Par conséquent, dans le cadre des opérations d’investissement locatif, la prescription des actions en responsabilité pour manquement des différents intervenants à leurs obligations d’information, de conseil ou de mise en garde, ne devrait pas avoir pour point de départ le jour de la signature de l’acte de vente ou le jour de la signature du premier bail. En effet, cette connaissance effective ne peut pas avoir lieu à la date où les investissements réalisés ont été souscrits8.

Le dommage n’a été révélé à la victime qu’au jour où le risque à propos duquel elle devait être informée se réalise.

Or il convient de préciser que, dans ce genre d’opération, tout est orchestré de manière à ce que l’investisseur, qui est souvent un particulier, n’ait pas à s’interroger sur la rentabilité de l’opération financière avant la fin de la période de location obligatoire (généralement de 9 ans). Ce n’est, le plus souvent, qu’à l’issue de cette période, en tentant de revendre le bien, que le manquement aux devoirs d’information, de conseil ou de mise en garde se révèle à lui.

Pour s’en convaincre, il suffit d’examiner de plus près les rouages de l’opération financière dans sa globalité. Les investisseurs ont été amenés à souscrire à un prêt pour financer l’opération de défiscalisation :

  • les loyers perçus et l’économie d’impôt permettent de couvrir les mensualités du prêt pendant toute la période de location obligatoire définie par le dispositif ;

  • au terme de la période de location obligatoire, l’investisseur ne bénéficie plus d’aucune économie d’impôt. Il est donc libre de vendre son bien sans craindre de devoir rembourser les économies d’impôt réalisées. La vente du bien immobilier doit notamment permettre (pour les personnes qui le souhaitaient) de rembourser le capital restant dû sur le montant emprunté et obtenir un rendement supplémentaire par la réalisation d’une plus-value.

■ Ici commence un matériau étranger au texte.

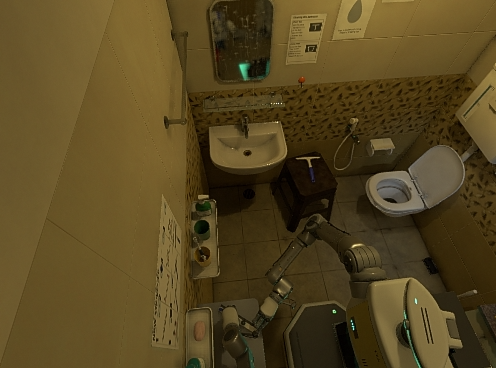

Dès lors, il devient difficile pour l’investisseur de mesurer l’inopportunité de son investissement avant un certain laps de temps. Le dommage consistant en la perte de chance d’éviter un investissement déceptif ne se manifeste donc à ses yeux que tardivement lorsque, notamment, il tente de revendre le bien.

Par conséquent, au regard du fonctionnement de l’opération financière, le délai de prescription ne peut courir qu’à compter du jour où l’investisseur se rend compte qu’il s’est endetté pour mettre en place une opération financière déficitaire alors que la période de location obligatoire a expiré.

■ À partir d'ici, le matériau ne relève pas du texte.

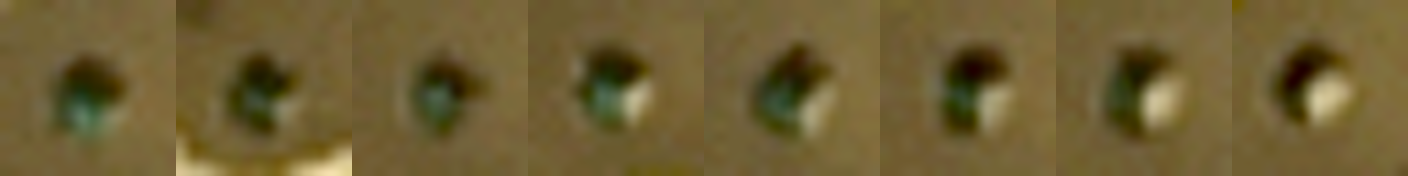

Or l’investisseur qui a conservé son bien immobilier pendant toute la période de location obligatoire devait, selon le dispositif, pouvoir réaliser une opération rentable lors de la revente du bien.

C’est d’ailleurs pourquoi la Cour de cassation a considéré, dans un arrêt du 6 mars 2019, que le délai de prescription de l’action en responsabilité court à compter du dénouement de l’opération pour les montages financiers complexes (en plusieurs étapes) et non pas à compter de la signature du contrat. Dans cet arrêt, l’opération « n’a pas permis à l’investisseur de rembourser son prêt grâce aux performances des contrats d’assurance-vie adossés… »9.

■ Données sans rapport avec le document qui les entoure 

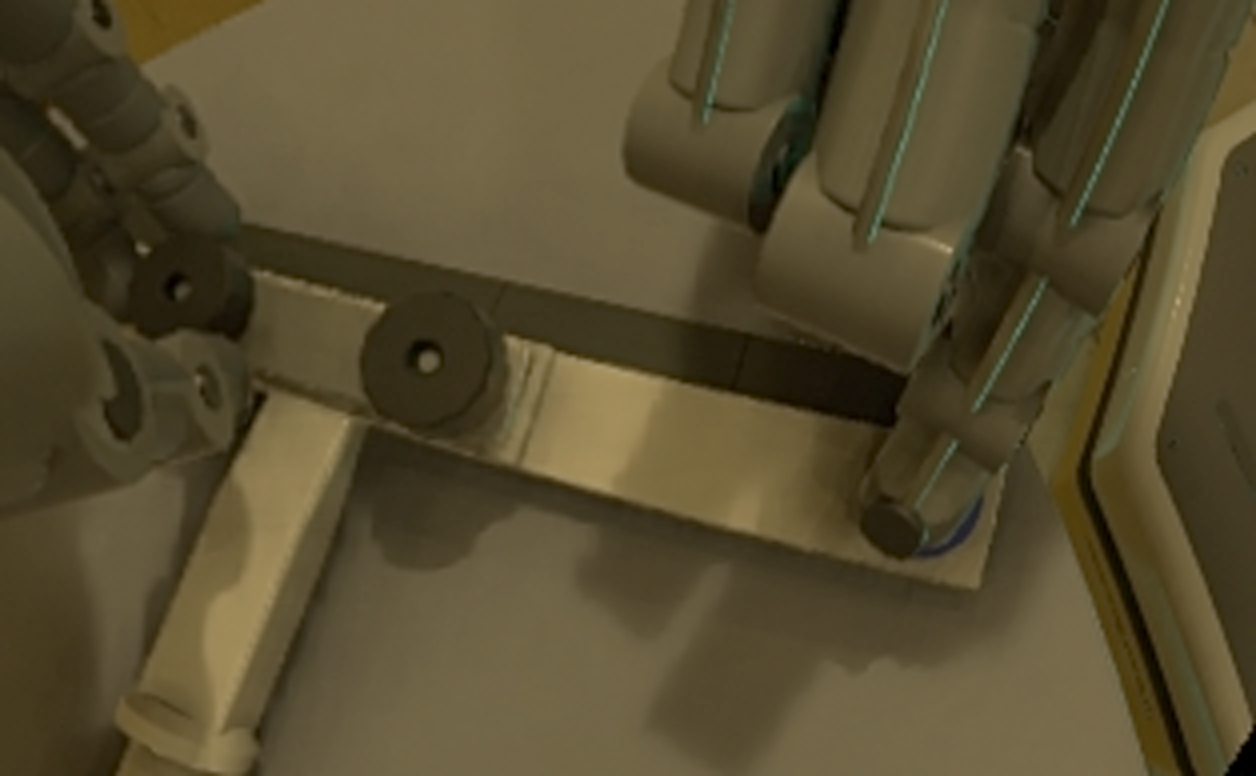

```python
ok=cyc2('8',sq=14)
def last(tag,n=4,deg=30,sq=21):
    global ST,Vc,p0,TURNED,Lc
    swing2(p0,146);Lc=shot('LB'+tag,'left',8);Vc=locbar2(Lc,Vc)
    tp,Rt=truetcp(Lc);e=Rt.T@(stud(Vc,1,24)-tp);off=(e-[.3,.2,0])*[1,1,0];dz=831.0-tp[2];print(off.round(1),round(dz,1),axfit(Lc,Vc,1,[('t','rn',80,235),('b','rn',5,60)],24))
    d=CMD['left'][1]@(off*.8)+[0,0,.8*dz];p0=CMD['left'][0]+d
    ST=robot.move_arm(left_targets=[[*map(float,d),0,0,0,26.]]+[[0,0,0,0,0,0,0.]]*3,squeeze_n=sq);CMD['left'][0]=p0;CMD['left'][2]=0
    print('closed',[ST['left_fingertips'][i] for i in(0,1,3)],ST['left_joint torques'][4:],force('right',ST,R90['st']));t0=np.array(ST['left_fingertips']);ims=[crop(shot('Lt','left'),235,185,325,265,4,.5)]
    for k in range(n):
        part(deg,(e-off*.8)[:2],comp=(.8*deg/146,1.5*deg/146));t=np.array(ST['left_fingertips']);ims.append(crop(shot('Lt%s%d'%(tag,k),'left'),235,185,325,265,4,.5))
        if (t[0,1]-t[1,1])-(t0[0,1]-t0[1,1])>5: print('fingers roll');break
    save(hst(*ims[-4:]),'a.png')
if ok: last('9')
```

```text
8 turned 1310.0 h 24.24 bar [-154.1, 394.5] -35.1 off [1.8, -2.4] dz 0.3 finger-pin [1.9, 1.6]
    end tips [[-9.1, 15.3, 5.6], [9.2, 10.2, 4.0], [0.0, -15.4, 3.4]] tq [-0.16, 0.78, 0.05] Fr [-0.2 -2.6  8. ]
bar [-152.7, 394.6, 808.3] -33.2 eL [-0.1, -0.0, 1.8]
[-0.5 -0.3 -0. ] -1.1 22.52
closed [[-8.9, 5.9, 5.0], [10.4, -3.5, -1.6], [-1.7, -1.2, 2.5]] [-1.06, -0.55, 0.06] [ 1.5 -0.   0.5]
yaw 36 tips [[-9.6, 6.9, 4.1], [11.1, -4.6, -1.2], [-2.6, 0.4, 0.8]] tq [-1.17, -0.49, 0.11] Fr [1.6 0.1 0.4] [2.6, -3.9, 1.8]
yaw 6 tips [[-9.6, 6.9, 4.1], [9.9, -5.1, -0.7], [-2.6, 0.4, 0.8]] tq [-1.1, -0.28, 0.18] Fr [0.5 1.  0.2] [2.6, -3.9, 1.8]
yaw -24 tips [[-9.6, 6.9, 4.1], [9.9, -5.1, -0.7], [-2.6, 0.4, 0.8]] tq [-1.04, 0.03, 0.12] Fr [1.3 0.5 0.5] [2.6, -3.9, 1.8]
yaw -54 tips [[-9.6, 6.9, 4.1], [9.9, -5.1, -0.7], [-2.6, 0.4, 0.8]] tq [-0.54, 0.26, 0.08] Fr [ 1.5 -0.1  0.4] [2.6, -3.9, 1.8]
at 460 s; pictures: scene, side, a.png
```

En raisonnant par analogie, il devrait donc être possible d’établir le point de départ du délai de la prescription au jour du dénouement de l’opération de l’investissement locatif, en d’autres termes, à l’expiration de la période locative obligatoire.

En dépit d’une évolution jurisprudentielle régulière en la matière, la confirmation de cette analyse par une nouvelle jurisprudence demeure pour l’instant en suspens…

Notes de bas de pages

  • 1.
    Cass. 1re civ., 28 janv. 2003, n° 01-02514, PB.
  • 2.
    Cass. 1re civ., 6 déc. 1989, n° 86-12645 ; Cass. 2e civ., 7 oct. 2004, n° 03-15713 : D. 2004, p. 2832 – V. aussi, Cass. 2e civ., 18 mai 2017, n° 16-17754, PB, selon lequel « le dommage résultant d’un manquement au devoir de conseil dû à l’assuré sur l’adéquation de la garantie souscrite à ses besoins se réalise au moment du refus de garantie opposé par l’assureur ».
  • 3.
    Cass. com., 13 déc. 2016, n° 14-28097.
  • 4.
    Cass. com., 17 mai 2017, n° 15-21260.
  • 5.
    Cass. com., 13 févr. 2019, n° 17-14785 ; Cass. com., 6 mars 2019, n° 17-22668.
  • 6.
    Cass. com., 22 janv. 2020, n° 17-20819.
  • 7.
    CA Versailles, 1re ch., 1re sect., 15 juin 2018, n° 16/05913.
  • 8.
    CA Angers, ch. com., sect. A, 28 janv. 2020, n° 17/01148.
  • 9.
    Cass. com., 6 mars 2019, n° 17-22668, PB.